The Daily Sun article does not mention citizen support or perspectives. This effort comes from a dedicated City staff but lacks citizen participation and engagement. European cities that have achieved transportation systems that prioritize people over cars have had vocal, knowledgeable, engaged citizens demanding different outcomes. That element remains essential and, unfortunately, too few people in this country take part in our transportation planning. This has to do with the dominant car culture we all find ourselves in, the well-funded and connected car-friendly interests that have unequal power in our weakened democracy, distracted and disengaged people, and the inability for individuals and communities to envision something different. This last point remains particularly important. When a conversation about how to address our transportation system comes up, people, even City staff, often start the conversation with the assumption that any solution starts with cars: different kinds (electric) or in a different system (more roads and bridges to accommodate more cars). Starting with these and related premises dooms us to a community dominated by cars, where pedestrians and cyclists remain marginalized, despite rhetoric to the contrary.
The only intervention that can actually lead to fundamental changes in transportation, and other social change, has to do with citizens making their voices heard. Not merely writing to the newspaper or speaking before City Council. No, what we need requires much more: binding together, collectively, to demand fundamental changes. The nuts and bolts embedded in this, as you might imagine, take many forms but cannot come about without a connected, concerted effort, binding people together to work towards a shared goal. It might sound simple but has remained elusive. Only you can change that.

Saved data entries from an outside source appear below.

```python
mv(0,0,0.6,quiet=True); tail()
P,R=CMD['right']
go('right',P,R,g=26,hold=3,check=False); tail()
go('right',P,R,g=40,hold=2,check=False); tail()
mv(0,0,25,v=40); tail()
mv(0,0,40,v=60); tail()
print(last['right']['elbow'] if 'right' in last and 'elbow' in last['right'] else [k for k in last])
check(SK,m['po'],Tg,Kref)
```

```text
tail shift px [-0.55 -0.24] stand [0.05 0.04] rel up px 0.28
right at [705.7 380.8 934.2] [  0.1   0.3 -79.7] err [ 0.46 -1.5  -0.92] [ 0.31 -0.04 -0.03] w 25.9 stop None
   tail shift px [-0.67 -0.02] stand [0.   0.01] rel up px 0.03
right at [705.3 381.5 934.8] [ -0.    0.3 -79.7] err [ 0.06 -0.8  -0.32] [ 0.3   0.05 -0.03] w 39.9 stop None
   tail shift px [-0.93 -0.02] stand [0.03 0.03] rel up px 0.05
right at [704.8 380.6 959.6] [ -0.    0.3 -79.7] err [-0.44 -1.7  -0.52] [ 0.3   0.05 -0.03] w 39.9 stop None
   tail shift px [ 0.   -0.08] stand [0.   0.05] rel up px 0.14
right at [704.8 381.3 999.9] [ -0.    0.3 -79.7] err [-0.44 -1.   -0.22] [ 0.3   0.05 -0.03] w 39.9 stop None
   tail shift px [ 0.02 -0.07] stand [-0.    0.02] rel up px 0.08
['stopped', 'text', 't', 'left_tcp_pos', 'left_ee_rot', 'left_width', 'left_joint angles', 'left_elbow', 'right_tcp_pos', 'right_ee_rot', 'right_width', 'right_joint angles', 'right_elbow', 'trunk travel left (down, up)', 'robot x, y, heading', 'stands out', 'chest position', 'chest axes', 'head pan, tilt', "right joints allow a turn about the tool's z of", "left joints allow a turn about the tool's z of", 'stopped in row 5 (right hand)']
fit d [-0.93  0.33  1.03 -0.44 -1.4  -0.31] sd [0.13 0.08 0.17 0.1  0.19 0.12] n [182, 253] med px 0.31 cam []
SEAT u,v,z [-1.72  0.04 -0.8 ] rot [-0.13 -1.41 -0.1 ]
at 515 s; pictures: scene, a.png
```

After reading the article in the Daily Sun I went down the street to catch the local streetcar in Vienna. I took it downtown, a short ride that dropped me off in the city center, connected to buses, underground metro, light rail, and an easy ride to two main train stations with timely departures to reach any country in Europe. Vienna regularly tops the list for the world’s most livable city, a ranking earned in large part due to their public transportation system. Once again, the evidence suggests that people demanding a livable city with effective, affordable transportation has played a large part in this outcome. As I looked into the current situation in Vienna, a major controversy presented itself. City planners and business interests have proposed and started moving forward with a major highway through the city. How have people responded? Many have camped and protested at the site for months, waging a campaign to prevent a roadway that would profoundly affect the city and its people. Have you seen such a response to a proposed roadway in this country? Me either. We cannot have a transportation system that prioritizes people over cars until we do.